Fred Blair, Berlin, Wisconsin (1946)
Edited by Shannon Downing (2021)
The Holocaust arguably was the most significant genocide in World History, with six million Jews murdered. Prior to World War II, in 1939, Adolf Hitler gave a speech in which he told his followers that their Jewish neighbors were “parasites” living among them and that they must find a solution to this so-called “Jewish Question.” Ominously, he concluded falsely that Jews would be responsible for the next world war—knowing that his government already was preparing to launch that war—and noted that such a war would end in the “annihilation of the Jewish race.” The war that would come to be called World War II was launched in September 1939 with a German attack on Poland.
Under cover of war in 1941, German officials accelerated their plans for Jewish genocide using the coded term, “Final Solution to the Jewish Question.” After a phase involving mass shootings of millions of Jews in Eastern Europe by Nazi S.S. and regular Order Police, the architects of the Holocaust shifted to a strategy that involved deportation of Jews to six extermination camps located in German-occupied Poland. Inside the extermination camps was a nightmare few could imagine. Selection was made as soon as Jews, who had been deported in crowded trains, disembarked. Those selected were sent to the gas chambers as soon as they got there. Pregnant women, small children, elders, the sick, and the injured were a part of this first selection. Those not selected were not spared from in the horrors of the camp itself: the starvation, back-breaking labor, filth, black markets, unimaginable anxiety, armed Nazi guards, and further selections for the gas chambers are detailed in numerous accounts written by survivors like Italian chemist Primo Levi.
The United States government obtained reliable information about the “Final Solution” as early as 1942 but did little to stop it at the time.

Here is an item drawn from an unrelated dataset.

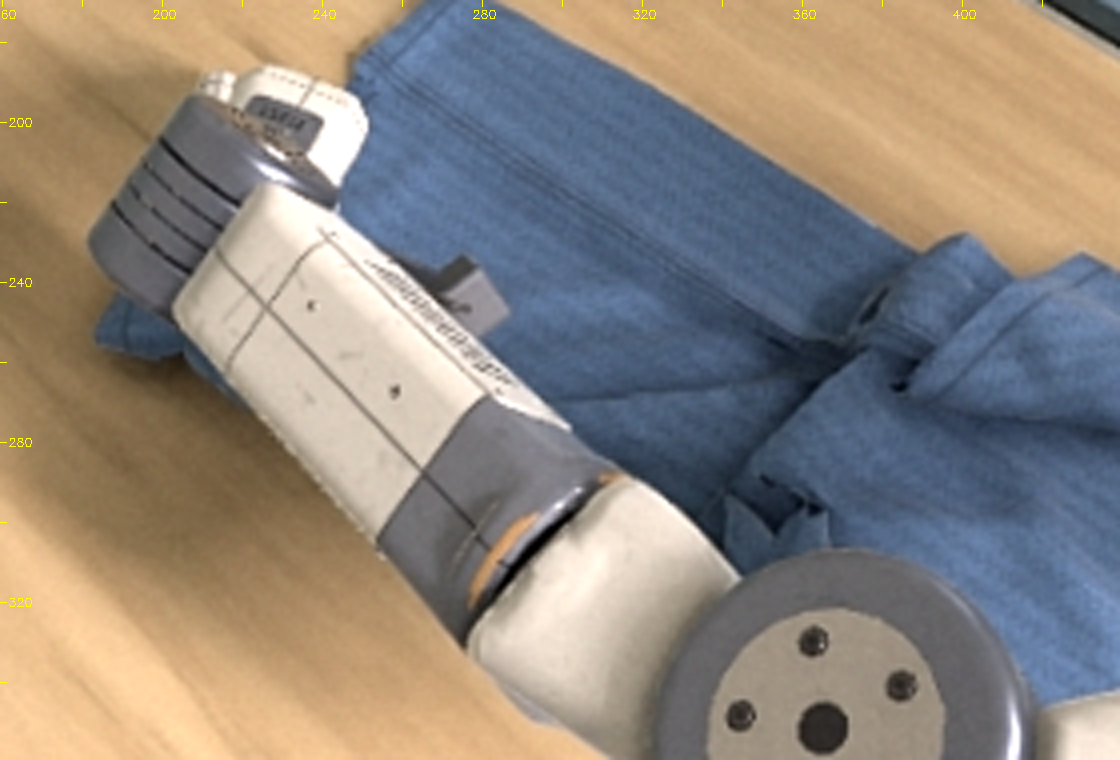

You might expect that a genocide would be covered on the front pages of newspapers, but news coverage of the atrocities in the American Press was almost never front-page news and information came out slowly. Thus, few Americans knew what was happening in German-occupied Europe. Finally in 1944, under pressure from members of Congress and officials in his own administration, President Franklin D. Roosevelt created the War Refugee Board which saved over 200,000 Jews who had fallen under Nazi rule.

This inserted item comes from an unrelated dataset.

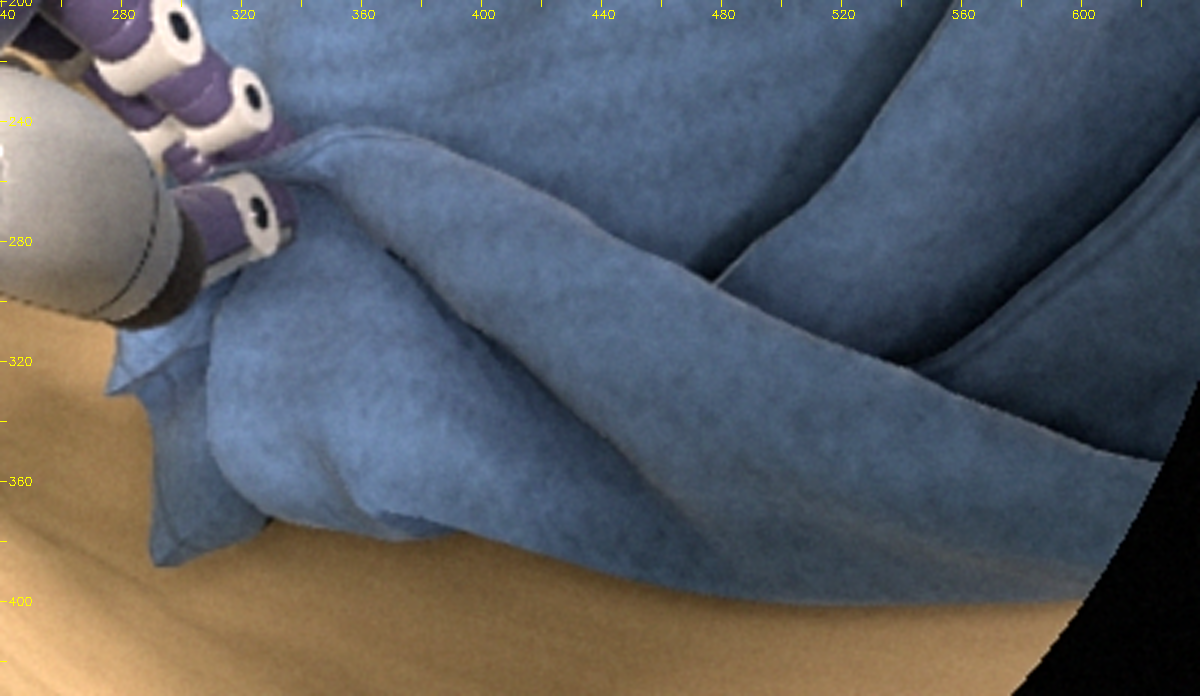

Fred Blair was an American writer from Berlin, Wisconsin. At the end of World War II when he found out about the horrors committed by Nazi Germany and its collaborators, he was outraged. He responded to this news by writing a book-length poem in honor of the six million people who were murdered simply for being Jewish. Blair was known for his love of poetry and literature. He mentions in his writing how upper-class Americans were living in luxury while millions of Jews were being murdered and thrown into gas chambers. His poetry speaks to the guilt he and other Americans felt after learning about the extermination camps and a sense of helplessness at not being able to do anything about it.
Blair, Fred B. The Ashes of Six Million Jews. Milwaukee: People's Book Shop, 1946
Leff, Laurel. Buried by the Times: The Holocaust and America's Most Important Newspaper. Cambridge: Cambridge University Press, 2006.
Levi, Primo. Survival in Auschwitz. New York: Touchstone Books, 1996.
Medoff, Rafael. FDR and the Holocaust: A Breach of Faith. Washington, D.C.: David S. Wyman Institute for Holocaust Studies, 2013.
N.H. Baynes, ed. The Speeches of Adolf Hitler, vol. 1. London, 1942, 737-741.